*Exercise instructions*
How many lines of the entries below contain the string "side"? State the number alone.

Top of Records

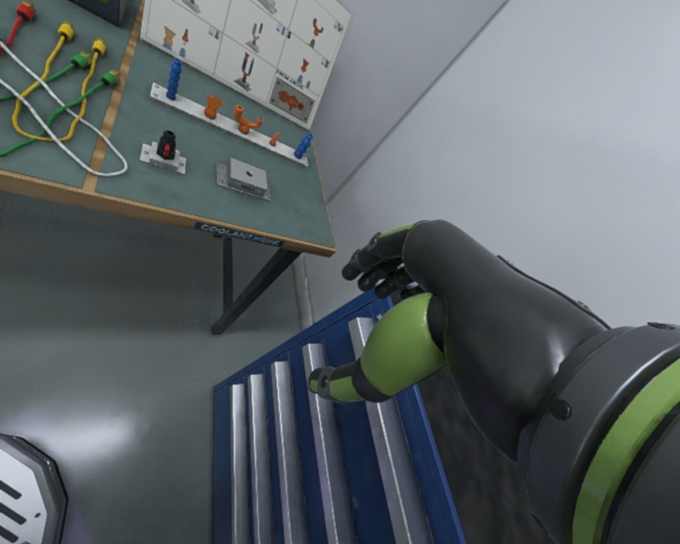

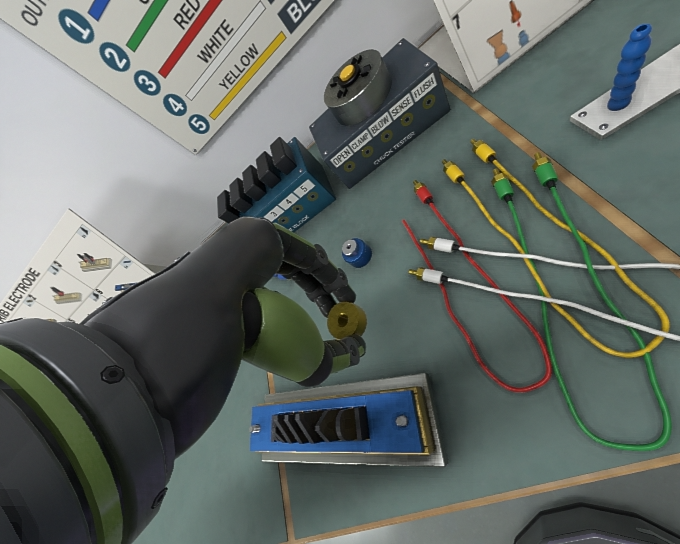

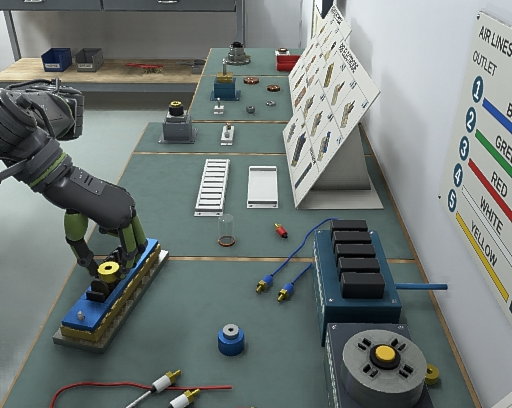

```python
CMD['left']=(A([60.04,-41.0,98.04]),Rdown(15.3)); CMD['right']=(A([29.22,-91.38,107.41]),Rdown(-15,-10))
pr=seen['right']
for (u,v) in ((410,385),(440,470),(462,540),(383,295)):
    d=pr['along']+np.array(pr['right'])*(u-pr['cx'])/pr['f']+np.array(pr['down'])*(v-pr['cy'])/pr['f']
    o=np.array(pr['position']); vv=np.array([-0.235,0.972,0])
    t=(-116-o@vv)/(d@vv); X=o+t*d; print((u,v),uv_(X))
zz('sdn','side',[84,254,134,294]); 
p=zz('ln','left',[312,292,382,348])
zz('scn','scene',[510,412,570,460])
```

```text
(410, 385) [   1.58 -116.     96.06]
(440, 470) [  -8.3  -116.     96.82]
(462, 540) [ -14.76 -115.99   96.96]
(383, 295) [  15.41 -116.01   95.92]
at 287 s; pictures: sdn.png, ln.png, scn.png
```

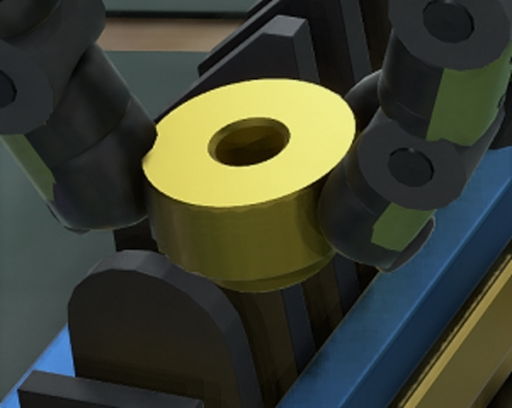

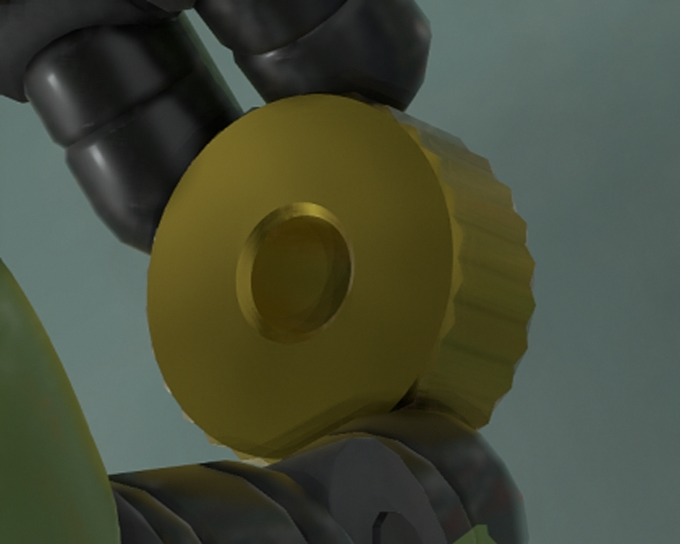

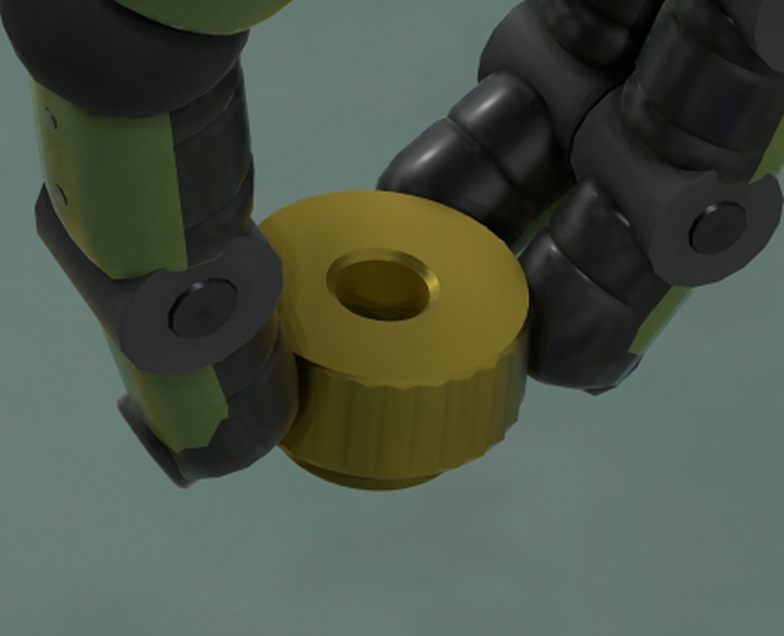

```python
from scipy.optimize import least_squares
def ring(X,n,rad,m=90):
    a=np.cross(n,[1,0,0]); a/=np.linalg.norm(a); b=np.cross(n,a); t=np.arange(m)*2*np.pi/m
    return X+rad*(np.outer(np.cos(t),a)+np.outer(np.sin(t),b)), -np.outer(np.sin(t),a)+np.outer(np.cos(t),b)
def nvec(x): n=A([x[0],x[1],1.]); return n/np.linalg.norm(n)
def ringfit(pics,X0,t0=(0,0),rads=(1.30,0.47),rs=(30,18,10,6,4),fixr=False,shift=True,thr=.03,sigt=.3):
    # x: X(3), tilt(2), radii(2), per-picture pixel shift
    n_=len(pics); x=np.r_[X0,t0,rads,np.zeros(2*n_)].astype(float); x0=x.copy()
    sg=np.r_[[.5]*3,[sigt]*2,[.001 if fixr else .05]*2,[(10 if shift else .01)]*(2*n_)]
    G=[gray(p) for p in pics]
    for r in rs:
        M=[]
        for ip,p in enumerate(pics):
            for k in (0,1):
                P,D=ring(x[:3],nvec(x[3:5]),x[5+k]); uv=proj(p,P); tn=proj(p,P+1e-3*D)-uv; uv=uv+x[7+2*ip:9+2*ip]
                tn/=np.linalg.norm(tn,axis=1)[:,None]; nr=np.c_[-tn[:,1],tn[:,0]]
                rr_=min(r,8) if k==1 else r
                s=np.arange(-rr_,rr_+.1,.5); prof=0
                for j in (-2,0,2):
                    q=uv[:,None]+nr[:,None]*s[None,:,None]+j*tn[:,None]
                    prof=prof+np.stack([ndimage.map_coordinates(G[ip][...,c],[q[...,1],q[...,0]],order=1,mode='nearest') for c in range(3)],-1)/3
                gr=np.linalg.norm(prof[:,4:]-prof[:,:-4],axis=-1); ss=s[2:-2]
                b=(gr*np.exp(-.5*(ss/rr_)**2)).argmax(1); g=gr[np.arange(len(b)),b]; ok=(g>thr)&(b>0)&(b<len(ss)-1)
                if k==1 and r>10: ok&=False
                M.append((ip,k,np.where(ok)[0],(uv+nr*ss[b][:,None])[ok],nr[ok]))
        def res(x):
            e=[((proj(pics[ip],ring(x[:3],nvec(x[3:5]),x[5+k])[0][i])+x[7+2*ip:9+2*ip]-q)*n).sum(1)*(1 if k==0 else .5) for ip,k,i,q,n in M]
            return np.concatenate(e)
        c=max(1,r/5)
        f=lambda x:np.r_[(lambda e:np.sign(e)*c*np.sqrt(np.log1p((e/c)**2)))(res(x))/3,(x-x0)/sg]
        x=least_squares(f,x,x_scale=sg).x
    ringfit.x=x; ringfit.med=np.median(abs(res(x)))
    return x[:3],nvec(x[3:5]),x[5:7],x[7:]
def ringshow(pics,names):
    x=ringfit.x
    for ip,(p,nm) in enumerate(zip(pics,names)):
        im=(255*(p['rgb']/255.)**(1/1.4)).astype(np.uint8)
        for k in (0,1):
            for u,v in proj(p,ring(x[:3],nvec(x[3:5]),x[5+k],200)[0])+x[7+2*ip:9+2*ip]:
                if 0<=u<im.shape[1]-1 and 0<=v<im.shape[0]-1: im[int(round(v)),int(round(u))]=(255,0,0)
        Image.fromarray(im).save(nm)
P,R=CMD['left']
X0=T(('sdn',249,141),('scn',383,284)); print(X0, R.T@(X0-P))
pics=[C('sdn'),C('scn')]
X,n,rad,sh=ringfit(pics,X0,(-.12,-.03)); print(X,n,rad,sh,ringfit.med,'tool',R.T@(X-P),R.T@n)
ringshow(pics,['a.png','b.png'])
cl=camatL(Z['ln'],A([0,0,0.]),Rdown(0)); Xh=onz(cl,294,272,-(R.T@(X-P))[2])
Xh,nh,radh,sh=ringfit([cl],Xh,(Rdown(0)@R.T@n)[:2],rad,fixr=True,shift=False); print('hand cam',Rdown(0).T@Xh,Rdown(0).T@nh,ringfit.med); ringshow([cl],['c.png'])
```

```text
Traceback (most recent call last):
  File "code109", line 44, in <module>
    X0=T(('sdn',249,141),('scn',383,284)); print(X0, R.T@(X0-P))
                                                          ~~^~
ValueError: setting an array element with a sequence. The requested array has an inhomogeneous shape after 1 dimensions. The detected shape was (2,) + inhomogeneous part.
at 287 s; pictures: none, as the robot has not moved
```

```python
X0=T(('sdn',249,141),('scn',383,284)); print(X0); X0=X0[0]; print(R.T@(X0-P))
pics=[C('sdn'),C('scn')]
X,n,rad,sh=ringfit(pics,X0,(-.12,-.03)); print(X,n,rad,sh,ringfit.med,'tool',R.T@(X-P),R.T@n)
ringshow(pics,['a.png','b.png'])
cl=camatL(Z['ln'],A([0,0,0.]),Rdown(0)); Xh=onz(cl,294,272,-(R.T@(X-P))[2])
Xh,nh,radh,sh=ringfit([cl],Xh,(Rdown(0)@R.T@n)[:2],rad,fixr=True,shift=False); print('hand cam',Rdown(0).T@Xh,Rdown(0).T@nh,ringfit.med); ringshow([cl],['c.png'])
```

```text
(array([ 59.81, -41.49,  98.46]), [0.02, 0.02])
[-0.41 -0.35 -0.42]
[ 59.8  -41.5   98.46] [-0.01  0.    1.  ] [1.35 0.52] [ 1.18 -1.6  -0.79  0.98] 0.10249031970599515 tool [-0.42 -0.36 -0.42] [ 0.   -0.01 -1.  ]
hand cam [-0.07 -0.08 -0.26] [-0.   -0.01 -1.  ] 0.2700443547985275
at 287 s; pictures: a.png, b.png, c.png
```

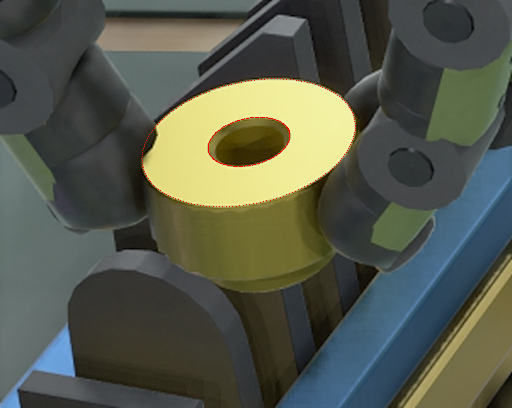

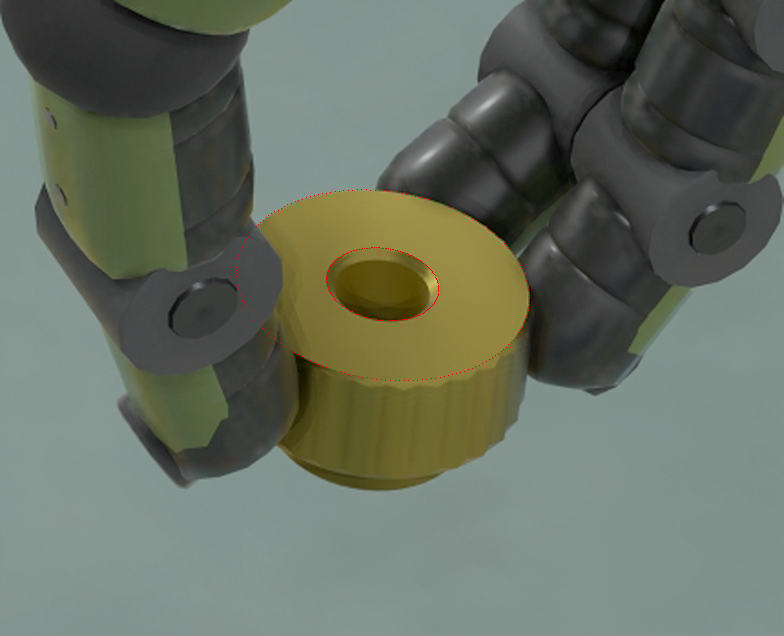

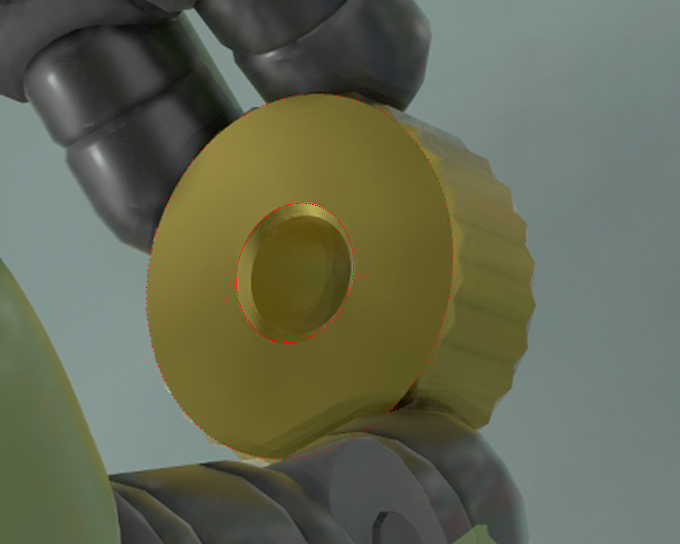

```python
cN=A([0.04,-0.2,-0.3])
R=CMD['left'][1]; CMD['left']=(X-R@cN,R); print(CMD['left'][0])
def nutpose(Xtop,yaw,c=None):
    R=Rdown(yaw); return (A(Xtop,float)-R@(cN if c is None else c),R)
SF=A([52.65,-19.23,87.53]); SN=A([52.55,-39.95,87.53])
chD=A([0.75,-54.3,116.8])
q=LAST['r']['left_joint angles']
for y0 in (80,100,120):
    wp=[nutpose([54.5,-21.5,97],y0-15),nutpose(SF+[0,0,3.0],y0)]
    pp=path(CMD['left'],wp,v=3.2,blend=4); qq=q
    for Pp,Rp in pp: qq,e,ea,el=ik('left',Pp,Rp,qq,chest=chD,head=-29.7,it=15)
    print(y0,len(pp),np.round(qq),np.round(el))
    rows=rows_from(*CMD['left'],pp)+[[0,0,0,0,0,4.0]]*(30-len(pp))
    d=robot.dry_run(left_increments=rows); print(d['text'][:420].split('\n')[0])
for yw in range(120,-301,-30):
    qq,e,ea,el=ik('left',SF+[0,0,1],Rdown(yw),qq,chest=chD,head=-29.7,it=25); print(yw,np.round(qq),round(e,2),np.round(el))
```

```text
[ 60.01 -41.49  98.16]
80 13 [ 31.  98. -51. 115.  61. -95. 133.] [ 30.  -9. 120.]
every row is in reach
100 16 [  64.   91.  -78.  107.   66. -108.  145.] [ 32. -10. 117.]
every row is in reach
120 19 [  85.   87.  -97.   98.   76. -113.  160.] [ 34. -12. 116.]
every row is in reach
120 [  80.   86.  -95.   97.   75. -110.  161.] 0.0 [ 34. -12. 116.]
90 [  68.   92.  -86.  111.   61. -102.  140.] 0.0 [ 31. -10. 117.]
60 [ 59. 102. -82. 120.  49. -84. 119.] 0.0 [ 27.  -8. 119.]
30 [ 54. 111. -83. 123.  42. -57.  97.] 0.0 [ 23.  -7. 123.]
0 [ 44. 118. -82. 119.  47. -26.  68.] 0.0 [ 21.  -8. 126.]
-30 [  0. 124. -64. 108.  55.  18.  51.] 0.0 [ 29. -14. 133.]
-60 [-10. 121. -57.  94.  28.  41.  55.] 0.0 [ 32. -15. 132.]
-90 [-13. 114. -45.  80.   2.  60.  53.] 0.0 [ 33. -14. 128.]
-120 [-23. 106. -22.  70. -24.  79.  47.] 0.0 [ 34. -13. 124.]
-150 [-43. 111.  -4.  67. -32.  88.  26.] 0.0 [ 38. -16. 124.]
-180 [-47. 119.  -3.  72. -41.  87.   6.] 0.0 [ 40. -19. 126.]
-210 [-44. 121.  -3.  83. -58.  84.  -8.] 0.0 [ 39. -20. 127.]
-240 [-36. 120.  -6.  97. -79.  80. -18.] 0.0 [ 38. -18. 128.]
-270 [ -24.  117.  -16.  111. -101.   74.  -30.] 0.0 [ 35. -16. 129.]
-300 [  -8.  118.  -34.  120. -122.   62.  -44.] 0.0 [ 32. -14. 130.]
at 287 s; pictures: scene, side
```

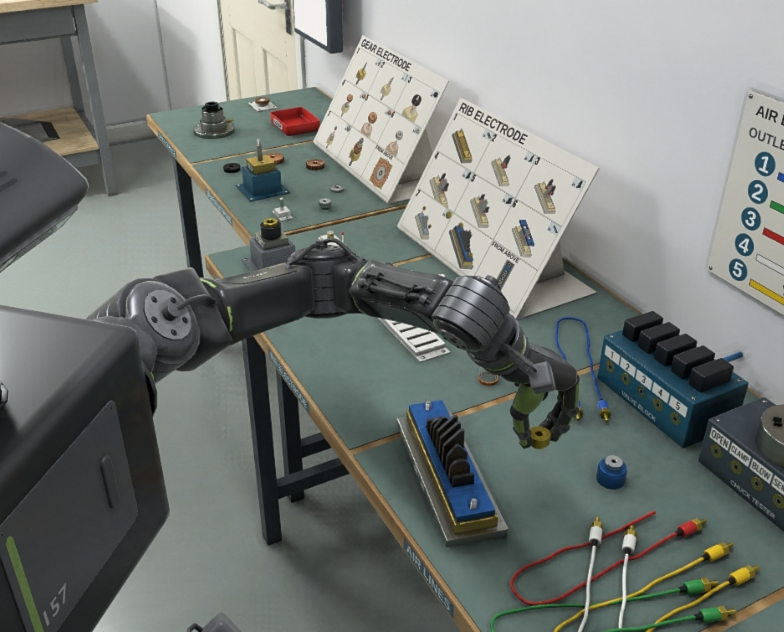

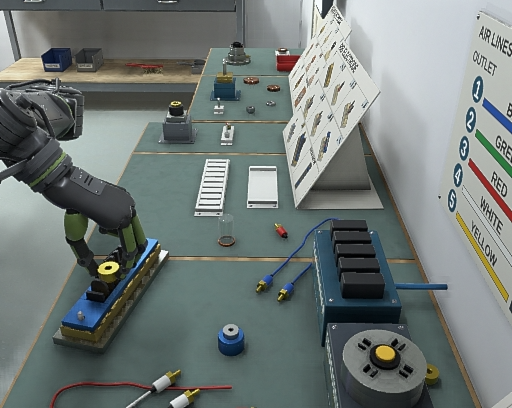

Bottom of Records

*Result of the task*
2